Nurses are as good as doctors at monitoring treatment for Aids patients, and shifting this role to them could help ease a critical shortage of health workers, experts said on Wednesday.
A study into so-called “task-shifting” in HIV care in South Africa found virtually no difference in outcomes for patients taking antiretrovirals drugs under the care of a nurse or a doctor.
South Africa, where HIV/Aids kills an estimated 1 000 people a day, has the world’s largest national programme of treatment with antiretroviral drugs, but has only 17,4 medical practitioners for every 100 000 people, according to the study.

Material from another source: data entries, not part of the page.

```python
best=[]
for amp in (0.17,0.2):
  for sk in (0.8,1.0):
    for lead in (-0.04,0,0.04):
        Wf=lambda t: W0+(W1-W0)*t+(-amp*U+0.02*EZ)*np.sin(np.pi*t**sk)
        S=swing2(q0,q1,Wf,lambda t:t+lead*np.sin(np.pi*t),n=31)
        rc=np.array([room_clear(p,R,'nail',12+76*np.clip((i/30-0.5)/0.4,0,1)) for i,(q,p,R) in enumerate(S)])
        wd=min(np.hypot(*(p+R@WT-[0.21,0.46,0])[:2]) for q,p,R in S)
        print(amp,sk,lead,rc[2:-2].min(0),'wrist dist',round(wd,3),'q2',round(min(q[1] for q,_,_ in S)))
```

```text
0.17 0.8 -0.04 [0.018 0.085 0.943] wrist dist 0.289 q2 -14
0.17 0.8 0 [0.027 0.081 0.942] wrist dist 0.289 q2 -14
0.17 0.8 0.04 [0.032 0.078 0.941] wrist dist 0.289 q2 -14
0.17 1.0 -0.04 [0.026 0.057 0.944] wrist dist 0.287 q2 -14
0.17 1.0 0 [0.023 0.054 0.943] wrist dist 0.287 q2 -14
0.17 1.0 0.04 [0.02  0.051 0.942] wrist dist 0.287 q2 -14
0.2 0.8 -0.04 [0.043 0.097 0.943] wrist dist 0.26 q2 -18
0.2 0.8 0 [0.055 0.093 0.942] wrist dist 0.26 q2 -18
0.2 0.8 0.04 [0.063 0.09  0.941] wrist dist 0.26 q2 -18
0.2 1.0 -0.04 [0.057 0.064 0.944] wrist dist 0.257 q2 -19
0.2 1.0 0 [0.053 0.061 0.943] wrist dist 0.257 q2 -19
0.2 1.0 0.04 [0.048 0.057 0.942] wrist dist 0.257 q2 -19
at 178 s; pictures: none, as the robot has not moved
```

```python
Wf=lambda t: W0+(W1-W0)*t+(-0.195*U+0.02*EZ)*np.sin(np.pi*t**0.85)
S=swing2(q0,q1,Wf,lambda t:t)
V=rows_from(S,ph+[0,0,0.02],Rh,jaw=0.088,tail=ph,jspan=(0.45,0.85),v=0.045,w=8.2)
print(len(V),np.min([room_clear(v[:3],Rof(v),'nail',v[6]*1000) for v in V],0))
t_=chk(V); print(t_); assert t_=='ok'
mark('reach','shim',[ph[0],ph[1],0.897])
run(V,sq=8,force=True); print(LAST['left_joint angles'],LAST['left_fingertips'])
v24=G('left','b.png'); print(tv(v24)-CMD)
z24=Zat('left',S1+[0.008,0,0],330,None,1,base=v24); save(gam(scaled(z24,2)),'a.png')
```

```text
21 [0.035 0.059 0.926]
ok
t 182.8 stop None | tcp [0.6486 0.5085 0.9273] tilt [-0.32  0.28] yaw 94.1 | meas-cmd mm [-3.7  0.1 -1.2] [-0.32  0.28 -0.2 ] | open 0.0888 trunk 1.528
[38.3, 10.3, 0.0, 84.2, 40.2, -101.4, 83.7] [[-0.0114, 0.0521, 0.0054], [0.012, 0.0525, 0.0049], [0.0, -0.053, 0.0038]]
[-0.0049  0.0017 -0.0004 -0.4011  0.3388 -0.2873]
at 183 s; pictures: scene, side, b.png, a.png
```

The United Nations estimates that 33-million people around the world are infected with the human immunodeficiency virus (HIV) that causes Aids, and more than half of the 9,5-million people who need Aids drugs cannot get them.
That problem is compounded by a global shortage of 4,3-million healthcare workers.
The World Health Organisation recently proposed “task-shifting” from doctors to other healthcare workers.
To see if this strategy would pay off, a team from the Comprehensive International Programme for Research in Aids in South Africa compared the outcomes of nurse versus doctor management for patients in two clinics between 2005 and 2007.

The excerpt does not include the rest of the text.